The design brief for the Castlereagh Street building was based around Stockland’s desire to overcome the problem of ‘silos’ in the business. It also wanted to exemplify how existing buildings can achieve a good environmental performance. Bligh Voller Nield, architect for the project, addressed this issue by designing an open atrium throughout eight-storeys of the 32-storey building. This atrium was then interconnected with an open stair. But the atrium proved to be a challenge for Arup, who was responsible for fire engineering.
“Developing an open atrium high up in an existing building was a challenge. With eight floors open to each other, in the event of a fire, it would mean everyone would need to be evacuated at the same time. The zone smoke control system couldn’t achieve required pressure differentials for this number of floors, and fire fighting would be difficult, particularly in the unlikely event of sprinklers failing to control a fire,” says Marianne Foley, senior associate at Arup and project engineer for the project.

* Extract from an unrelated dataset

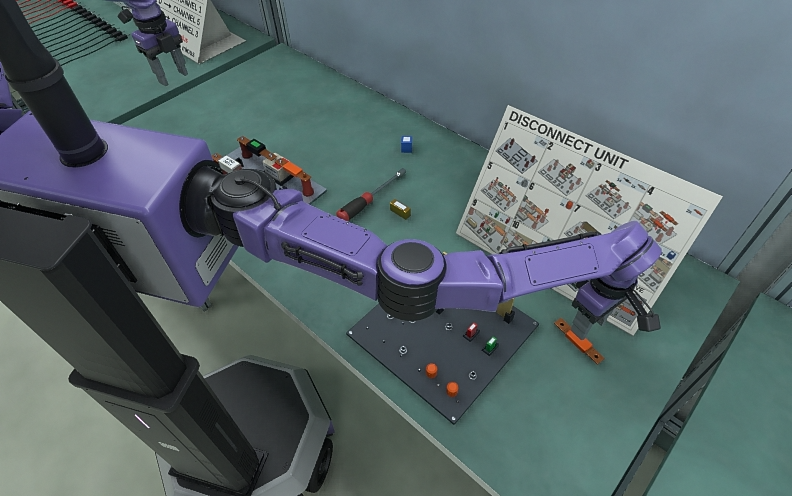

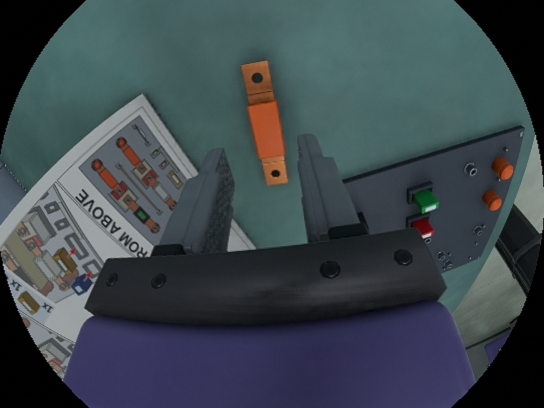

The problem was in the event of a fire, smoke could easily spread to other floors in the building. Foley says one standard solution is to use large quantities of smoke exhaust from the top of the atrium, as well as high supply rates onto non-fire floors. But this solution was not possible at the Stockland headquarters as the atrium was not located at the top of the building and would have meant huge smoke exhaust ducts punched up through existing tenancies.

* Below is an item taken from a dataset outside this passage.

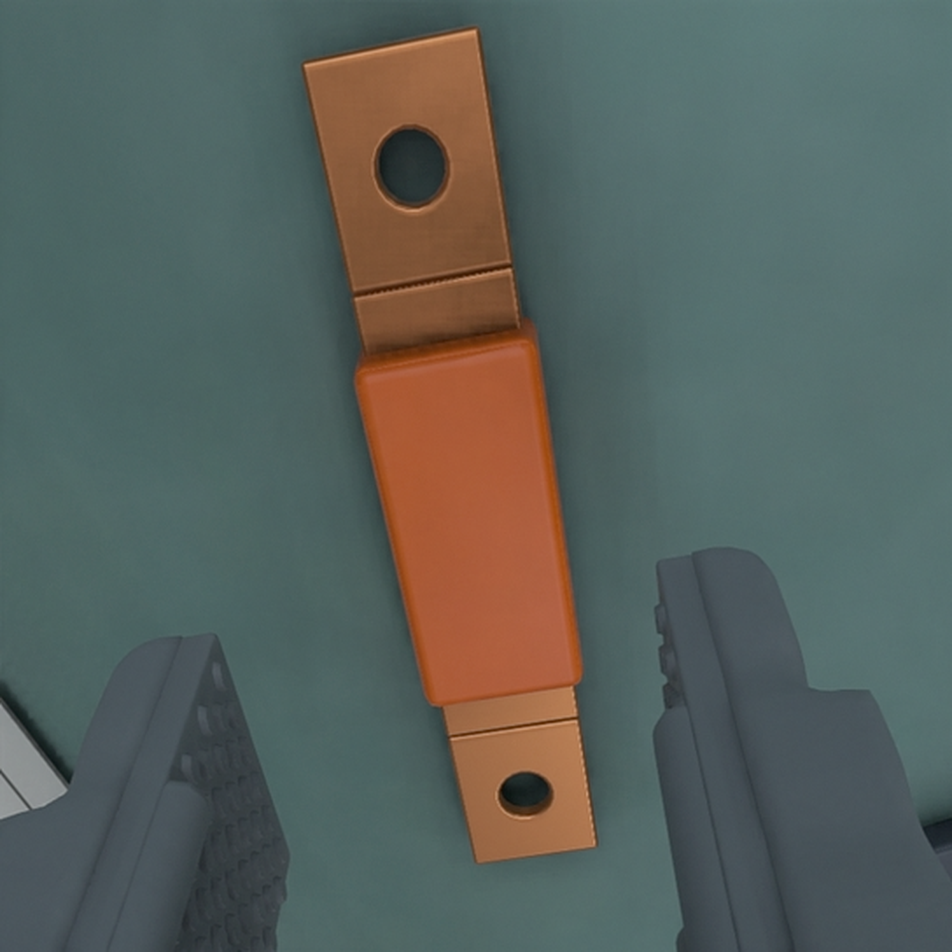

The design solution Arup applied was through the use of fire curtains to recreate compartmentation in the event of a fire. It also utilised a standard zone pressurisation system to minimise smoke spread between floors, as is done in standard high-rise buildings without atria.
Horizontal fire curtains were used on two floors, levels 25 and 27, to recreate the fire compartmentation that would have been given by floors. Vertical curtains were also used to close around the stairs at these levels to complete the compartmentation. This gave three fire compartments in the tenancy in the event of a fire — two of three storeys and one of two storeys.
“Fire curtains have not been widely used in Australia and even the use of vertical curtains would have been good to enable the creation of the open void. The real breakthrough came with the finding of the horizontal fire curtains,” Foley says. “The horizontal fire curtains are contained on a roller at the edge of the void and are carried on fine wires to seal the void on the fire trip. Because there is a stair running through the void, to achieve the sealing, vertical curtains were used in conjunction with the designing of the staggered void to complete the separation.”
The fire curtains were supplied and installed by Smoke Control and manufactured in Germany by Stoebich. The Fibershield fire curtains are made from a reinforced and coated glass fibre fabric, run in simple terms on a roller contained within a header box. The curtains run on side guides to achieve the sealing required to achieve the fire rating of -/120/-.
The curtains are electrically operated using electric motors and an electromagnetic brake to control the rate of closure. For the horizontal curtains, stainless steel cables spaced at 1,500 mm nominal centres are required to be installed across a horizontal opening to support the travel of the bottom bar. Unlike vertical fire curtains, horizontal curtains use a gas propulsion system rather than a gravity drop.
As the horizontal curtains hadn’t been used in Australia before, Arup undertook extensive research into the product. It carried out a review across its 150 global engineers on the performance of fire and smoke curtains in completed buildings to identify problem suppliers or manufacturers.
“Three specific issues came up that we hadn't expected. The first was a query about the weight of water that could be supported by the curtains, related to fire fighting. Although we didn't expect large amounts of water to end up on the curtains, brigades were concerned about the possibility of sudden failure of a curtain falling onto firefighters below,” Foley says.
To mitigate this, the manufacturer tested the curtain and amended its design slightly to ensure there would be leakage through the curtain to prevent unexpected failure. Bligh Voller Nield also designed the balustrade to minimise water flow onto the curtains.
The second issue was again a brigade concern about people jumping onto the curtains when they were in the closed position. “Although it's hard to imagine when and why this would happen, and although the curtains can take significant weight, as a potential safety issue it was taken seriously and signage included on the curtain to say 'do not walk',” Foley says.
Finally, curtains need relatively dust free guide rails and hence cannot be commissioned until the project is no longer a building site, or at least not until all dusty works are finished. Also, the pressures generated in buildings with zone pressurisation systems may be significantly greater than the required 20Pa, and may cause some interference for the drop of the vertical curtains. This is overcome by dropping the curtains before activating the zone pressurisation.
The fire curtains not only cater to the immediate threat of fire, but also cater for the future. There are no rules in terms of use of the curtains and there are no restrictions. The only maintenance requirement is stairs need to be kept clear to allow the curtains to drop.